Documentary Spotlight: “My Generation” (2018)

I am fated to go to my grave as an unreconstructed Anglophile and that’s OK. From seeing the Beatles and Stones on TV at an impressionable age, to Dickens’ “Christmas Carol” inspiring me to try writing, to Monty python, to the early punk years to my later incarnation as an English Premier League nut, it’s never let up. Not even now, at the height of the whole Brexit fiasco—with its echo of the same disturbing societal trends that gave us Trump on this side of the Atlantic—has it wavered much.

So it’s not a big surprise that I’m giving a big Reel and Rock recommendation for last year’s nostalgic “My Generation,” co-produced and hosted by Michael Caine and now available online and on DVD. This is not strictly a music documentary, but you can’t make a film about Britain’s post-war generation without rock & roll being a huge part of it. Just in the introductory section you get two Kink Klassics (“Dead End Street” and “Waterloo Sunset”) and the Who’s titular anthem.
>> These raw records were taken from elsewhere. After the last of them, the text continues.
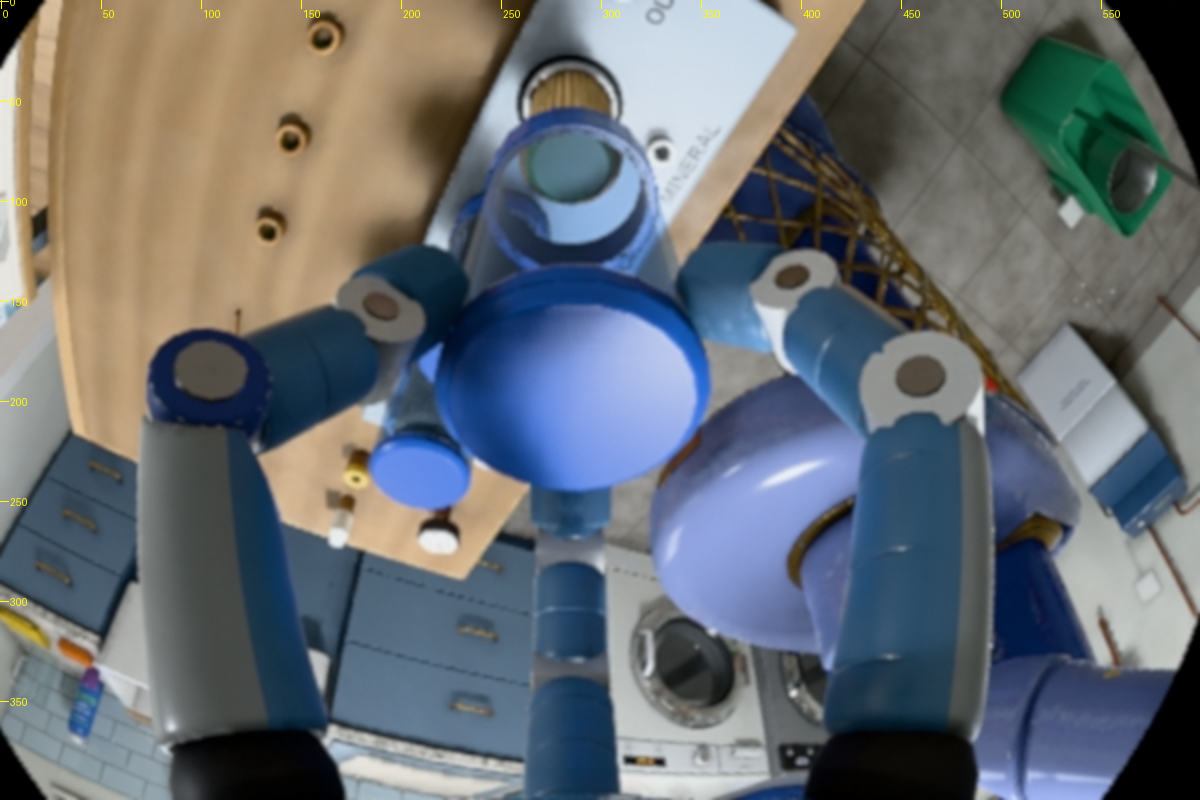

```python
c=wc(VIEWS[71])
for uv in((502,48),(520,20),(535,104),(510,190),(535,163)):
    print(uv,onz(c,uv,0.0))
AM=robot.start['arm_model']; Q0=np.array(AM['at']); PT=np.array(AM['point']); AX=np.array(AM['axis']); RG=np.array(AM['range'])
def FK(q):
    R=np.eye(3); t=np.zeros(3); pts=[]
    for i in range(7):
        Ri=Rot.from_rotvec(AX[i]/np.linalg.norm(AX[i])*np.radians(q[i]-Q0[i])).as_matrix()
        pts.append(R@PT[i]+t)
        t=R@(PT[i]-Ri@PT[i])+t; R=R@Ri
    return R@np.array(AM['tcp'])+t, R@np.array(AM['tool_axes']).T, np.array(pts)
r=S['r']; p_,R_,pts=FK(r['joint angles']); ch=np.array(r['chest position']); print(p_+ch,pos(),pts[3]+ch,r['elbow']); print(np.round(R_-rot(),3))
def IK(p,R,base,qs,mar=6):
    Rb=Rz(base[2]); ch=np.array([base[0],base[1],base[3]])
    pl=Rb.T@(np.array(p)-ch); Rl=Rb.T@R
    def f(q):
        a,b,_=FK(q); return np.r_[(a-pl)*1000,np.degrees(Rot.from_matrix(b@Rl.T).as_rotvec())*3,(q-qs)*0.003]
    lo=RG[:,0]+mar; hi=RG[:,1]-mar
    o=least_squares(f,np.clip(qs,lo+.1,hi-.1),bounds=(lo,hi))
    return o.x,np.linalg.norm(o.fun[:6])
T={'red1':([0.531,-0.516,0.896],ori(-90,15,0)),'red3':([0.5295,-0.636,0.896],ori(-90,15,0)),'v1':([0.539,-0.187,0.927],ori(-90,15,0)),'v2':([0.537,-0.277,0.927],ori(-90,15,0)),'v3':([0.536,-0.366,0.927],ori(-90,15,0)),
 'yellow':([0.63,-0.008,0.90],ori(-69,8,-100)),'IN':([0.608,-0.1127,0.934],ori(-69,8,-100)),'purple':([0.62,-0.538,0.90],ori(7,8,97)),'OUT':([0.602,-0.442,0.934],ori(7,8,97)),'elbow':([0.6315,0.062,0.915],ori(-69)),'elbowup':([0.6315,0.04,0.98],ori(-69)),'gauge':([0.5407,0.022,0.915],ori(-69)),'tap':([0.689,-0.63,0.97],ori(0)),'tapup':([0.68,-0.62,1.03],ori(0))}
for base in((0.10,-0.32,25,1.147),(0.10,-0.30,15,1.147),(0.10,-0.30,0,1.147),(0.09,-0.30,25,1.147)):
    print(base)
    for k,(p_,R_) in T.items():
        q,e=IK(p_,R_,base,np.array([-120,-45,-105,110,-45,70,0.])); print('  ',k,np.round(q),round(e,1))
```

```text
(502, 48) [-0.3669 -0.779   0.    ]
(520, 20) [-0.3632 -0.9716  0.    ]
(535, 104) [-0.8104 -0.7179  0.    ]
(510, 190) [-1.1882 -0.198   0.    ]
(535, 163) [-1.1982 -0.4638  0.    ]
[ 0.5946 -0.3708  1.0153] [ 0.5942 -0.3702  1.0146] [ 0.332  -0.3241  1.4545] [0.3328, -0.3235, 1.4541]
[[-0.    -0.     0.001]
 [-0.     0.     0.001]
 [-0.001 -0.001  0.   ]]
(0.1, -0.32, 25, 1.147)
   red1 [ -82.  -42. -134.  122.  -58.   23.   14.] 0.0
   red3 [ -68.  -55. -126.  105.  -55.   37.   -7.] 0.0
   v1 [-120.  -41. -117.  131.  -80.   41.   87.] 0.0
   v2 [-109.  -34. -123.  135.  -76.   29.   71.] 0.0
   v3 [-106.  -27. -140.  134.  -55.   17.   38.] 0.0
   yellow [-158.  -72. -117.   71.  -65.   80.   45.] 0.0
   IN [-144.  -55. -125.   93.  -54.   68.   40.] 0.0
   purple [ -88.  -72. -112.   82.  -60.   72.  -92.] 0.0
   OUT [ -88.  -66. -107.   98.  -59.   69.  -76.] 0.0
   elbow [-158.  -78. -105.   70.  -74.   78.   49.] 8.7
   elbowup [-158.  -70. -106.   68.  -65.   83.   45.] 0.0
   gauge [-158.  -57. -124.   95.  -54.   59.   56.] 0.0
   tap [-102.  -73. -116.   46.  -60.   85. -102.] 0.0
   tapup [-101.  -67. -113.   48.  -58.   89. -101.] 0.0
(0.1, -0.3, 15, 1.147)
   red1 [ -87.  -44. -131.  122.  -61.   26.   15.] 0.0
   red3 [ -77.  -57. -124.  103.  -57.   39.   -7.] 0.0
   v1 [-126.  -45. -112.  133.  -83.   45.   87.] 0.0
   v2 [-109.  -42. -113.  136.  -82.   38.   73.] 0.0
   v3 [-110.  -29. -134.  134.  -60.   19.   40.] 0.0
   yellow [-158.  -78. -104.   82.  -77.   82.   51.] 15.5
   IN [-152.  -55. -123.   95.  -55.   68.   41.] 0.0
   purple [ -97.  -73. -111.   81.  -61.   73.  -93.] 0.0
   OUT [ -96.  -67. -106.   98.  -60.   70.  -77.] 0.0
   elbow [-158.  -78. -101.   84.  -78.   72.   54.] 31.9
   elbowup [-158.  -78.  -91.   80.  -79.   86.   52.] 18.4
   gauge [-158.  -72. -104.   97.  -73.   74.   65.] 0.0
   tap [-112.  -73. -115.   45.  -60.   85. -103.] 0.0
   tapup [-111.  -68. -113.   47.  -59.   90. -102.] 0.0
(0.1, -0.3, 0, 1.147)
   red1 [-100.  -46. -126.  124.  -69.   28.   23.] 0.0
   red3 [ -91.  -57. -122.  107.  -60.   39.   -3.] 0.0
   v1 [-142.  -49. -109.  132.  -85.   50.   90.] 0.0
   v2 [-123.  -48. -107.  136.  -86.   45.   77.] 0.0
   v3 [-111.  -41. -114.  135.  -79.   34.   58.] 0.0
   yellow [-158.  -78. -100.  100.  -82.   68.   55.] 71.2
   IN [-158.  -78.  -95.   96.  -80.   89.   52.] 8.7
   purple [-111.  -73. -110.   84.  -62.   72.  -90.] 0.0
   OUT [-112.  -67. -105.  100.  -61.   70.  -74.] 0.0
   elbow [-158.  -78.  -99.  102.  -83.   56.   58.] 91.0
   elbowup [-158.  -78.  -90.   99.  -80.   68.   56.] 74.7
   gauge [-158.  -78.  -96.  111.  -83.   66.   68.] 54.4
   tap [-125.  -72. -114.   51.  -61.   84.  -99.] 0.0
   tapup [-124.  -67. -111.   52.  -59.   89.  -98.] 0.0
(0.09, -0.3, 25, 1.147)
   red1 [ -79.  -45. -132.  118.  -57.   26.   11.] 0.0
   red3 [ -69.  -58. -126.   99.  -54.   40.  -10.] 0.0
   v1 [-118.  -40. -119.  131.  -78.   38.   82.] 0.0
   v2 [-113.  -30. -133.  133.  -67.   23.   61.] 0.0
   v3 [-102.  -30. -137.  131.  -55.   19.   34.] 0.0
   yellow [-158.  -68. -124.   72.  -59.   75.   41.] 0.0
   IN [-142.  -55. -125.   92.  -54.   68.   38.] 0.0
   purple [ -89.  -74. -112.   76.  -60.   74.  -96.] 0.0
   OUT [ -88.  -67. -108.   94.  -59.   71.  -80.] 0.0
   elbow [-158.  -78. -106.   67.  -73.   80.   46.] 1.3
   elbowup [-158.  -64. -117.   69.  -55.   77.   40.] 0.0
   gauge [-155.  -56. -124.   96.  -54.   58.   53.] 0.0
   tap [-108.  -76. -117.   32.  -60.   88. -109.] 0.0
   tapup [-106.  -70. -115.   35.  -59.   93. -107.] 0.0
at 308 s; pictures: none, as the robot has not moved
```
The soundtrack is a continual parade of classic Brit rock, from the Beatles and Stones to the Small Faces and Thunderclap Newman.


This “My Generation” trailer is followed by a short clip from the film.

But it’s also about fashion, film, photography, pop art and even hairdressing (Vidal Sassoon got his start in Swinging London). Caine, a veritable rock star among actors, is a great host with his everlasting Cockney charm. When the music takes a break, he’s doing new, audio-only interviews with Twiggy, Paul McCartney, David Bailey, Roger Daltrey, Marianne Faithfull and mini-skirt inventor Mary Quant. while the intoxicating period footage plays over it. This is not a particularly in-depth social study (if you want to do deep-diving on this subject check out Shawn Levy’s excellent book “Ready Steady Go”) but it’s a highly entertaining primer and a valuable one too as its subjects are well into their seventies by now.


Twiggy, Twiggy, Twiggy: A nation turns its lonely eyes to you.

Director David Batty does not play the “Debbie Downer” card; there is a bit about the era’s social divides and a sidebar towards the end about how the drug scene got a bit out of control (a section on Brian Jones’ death and funeral strikes a brief minor chord). But overall the tone doesn’t stray much from “wasn’t it all so great?” But for here, that’s OK. Let’s put away he uneasy thoughts about the unfocused grievances, latent (or blatant) bigotry and foreign-agent manipulation that has left us in such a precarious state that it makes us nostalgic not just for “My Generation” but for the highly-imperfect but reasonably-stable systems of government that we were rebelling against at the time.

You can check out the excerpt of my book “Rock Docs: A fifty-Year Cinematic Jorney” at http://booklocker.com/books/8905.html or by clicking on the book cover image above. If interested in purchasing, you can contact me directly for a special offer and free shipping! Thanks, Rick.
rick.ouellette@verizon.net

5 comments

  1. Just watched this on Netflix as your post reminded me I’d missed it at the cinema when it came out.
    Loved it – summed up what it must have been like to find yourself at the creative epicentre of the world in the late 60s. What a time to be alive and sadly I was too young, and came from the opposite end of the country.
    My blog’s name came from the Michael Caine line in Alfie, “What’s it all about?”. Love how he got his name from the Bogart film The Caine Mutiny and can’t imagine him as anything else now.
    Yes it did start to go a pear-shaped when the drugs started to get a bit out of hand, but that footage just reminded me of my childhood, and of all the great characters we were privilege to have in our lives back then.
    What a treat for a Wednesday afternoon, doing paperwork in front of the telly. Thanks.

    1. “Pear-shaped” I’ll have to remember that for a future post, great sayings you guys have over there! Glad you liked it, I meant to put that Caine Mutiny anecdote reference in the review, maybe I’ll go back and add it.

      1. Of course I meant to say “a bit pear-shaped” but made a typo. Didn’t realise that was purely a British phrase. Same language but so many differences.